We have completed all of our minimum work commitment obligations pursuant to our Ortoire block exploration and production licence. In March 2022, we were notified that the Trinidad and Tobago Ministry of Energy and Energy Industries approved an extension to the exploration period of the licence to July 31, 2026. The licence amendment agreement has been approved by the Trinidad and Tobago government and is awaiting formal execution. Upon execution, we will be required to drill three exploration wells prior to the end of the amended term.

Trinidad fiscal regime

In October 2022, the Trinidad and Tobago government proposed an amendment to the current SPT regime, allowing small onshore liquids producers to access the increased $75.00 SPT threshold incentive post 2022. If enacted, this fiscal measure will potentially reduce the SPT expenses applicable to liquids produced from our two Trinidadian subsidiaries in 2023 and beyond. More importantly, we welcome the news that an energy sector review will be performed and are hopeful that additional measures to support the Trinidad energy sector are considered.
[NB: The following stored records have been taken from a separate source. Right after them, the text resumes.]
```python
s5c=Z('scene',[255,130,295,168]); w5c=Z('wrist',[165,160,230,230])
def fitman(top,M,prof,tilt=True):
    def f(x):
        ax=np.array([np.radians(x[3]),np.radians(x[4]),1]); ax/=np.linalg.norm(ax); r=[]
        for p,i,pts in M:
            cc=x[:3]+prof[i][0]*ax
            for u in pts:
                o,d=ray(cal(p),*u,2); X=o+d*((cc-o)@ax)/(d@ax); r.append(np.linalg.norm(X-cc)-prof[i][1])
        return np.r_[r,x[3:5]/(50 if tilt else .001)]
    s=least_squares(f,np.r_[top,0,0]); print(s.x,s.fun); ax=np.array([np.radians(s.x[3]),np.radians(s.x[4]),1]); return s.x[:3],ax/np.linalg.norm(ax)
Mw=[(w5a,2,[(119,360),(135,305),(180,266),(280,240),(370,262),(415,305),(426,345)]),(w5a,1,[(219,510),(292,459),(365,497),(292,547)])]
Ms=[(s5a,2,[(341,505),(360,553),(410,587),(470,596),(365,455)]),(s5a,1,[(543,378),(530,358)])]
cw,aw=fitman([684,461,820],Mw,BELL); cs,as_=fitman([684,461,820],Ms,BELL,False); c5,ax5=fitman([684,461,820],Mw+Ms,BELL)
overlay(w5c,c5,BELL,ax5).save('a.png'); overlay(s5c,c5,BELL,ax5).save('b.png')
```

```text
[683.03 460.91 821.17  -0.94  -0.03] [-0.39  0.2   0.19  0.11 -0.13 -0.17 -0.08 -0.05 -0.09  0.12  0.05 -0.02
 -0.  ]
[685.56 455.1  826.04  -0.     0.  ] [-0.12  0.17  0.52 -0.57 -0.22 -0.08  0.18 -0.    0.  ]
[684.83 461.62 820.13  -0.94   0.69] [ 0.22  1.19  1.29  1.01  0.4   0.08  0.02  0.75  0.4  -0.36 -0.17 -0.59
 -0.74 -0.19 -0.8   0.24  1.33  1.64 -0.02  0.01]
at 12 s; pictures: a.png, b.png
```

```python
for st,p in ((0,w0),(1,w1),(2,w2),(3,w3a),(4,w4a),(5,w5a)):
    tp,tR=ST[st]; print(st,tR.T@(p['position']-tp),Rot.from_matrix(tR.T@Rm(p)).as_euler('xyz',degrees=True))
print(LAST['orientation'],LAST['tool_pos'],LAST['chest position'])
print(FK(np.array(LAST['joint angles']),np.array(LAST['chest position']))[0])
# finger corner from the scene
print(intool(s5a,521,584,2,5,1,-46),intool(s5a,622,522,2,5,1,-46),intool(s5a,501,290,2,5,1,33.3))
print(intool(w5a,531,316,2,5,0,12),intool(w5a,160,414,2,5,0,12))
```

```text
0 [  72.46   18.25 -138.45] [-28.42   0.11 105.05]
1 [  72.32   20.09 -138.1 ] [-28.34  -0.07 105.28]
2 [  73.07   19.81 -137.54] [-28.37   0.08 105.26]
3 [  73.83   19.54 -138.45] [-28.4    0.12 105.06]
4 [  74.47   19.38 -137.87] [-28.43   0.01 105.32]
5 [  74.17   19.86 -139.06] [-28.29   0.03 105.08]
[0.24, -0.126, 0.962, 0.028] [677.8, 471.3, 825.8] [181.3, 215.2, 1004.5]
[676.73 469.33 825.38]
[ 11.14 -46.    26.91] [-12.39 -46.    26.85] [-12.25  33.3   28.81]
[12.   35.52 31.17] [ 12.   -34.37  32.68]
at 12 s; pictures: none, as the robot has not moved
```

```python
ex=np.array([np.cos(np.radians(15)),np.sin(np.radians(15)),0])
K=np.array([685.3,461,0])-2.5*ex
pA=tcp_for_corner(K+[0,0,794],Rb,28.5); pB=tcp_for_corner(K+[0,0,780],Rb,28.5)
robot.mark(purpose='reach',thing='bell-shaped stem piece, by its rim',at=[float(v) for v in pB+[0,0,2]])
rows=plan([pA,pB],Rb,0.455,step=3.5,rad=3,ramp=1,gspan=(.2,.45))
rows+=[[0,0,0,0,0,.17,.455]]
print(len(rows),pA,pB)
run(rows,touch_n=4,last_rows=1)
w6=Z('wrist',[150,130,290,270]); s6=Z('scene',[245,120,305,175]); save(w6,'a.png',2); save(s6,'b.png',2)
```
Paul Baay, President and Chief Executive Officer, commented:

“The focus of the third quarter was the completion of the Coho natural gas facility which is currently on production, providing us with our first natural gas revenues in October. Our base oil production continues to generate positive operating cash flows while we progress on construction of the Cascadura natural gas and liquids facility. Production from our Cascadura discoveries will mark an inflection point for Touchstone, both from a cash flow and production volume basis. As we plan for our next stage of production growth, we are targeting further expansion of our onshore asset portfolio, through both the Trinidad 2022 onshore bid round and by considering other licence acquisition opportunities to expand our exploration and development acreage in prospective areas in Trinidad.”

Things are moving fast for TXP as this statement shows, Coho’s first gas and existing production is great news for shareholders and progress at the valuable Cascadura is being maintained. The upside for the company is very substantial indeed and I will add after further talks with Paul Baay.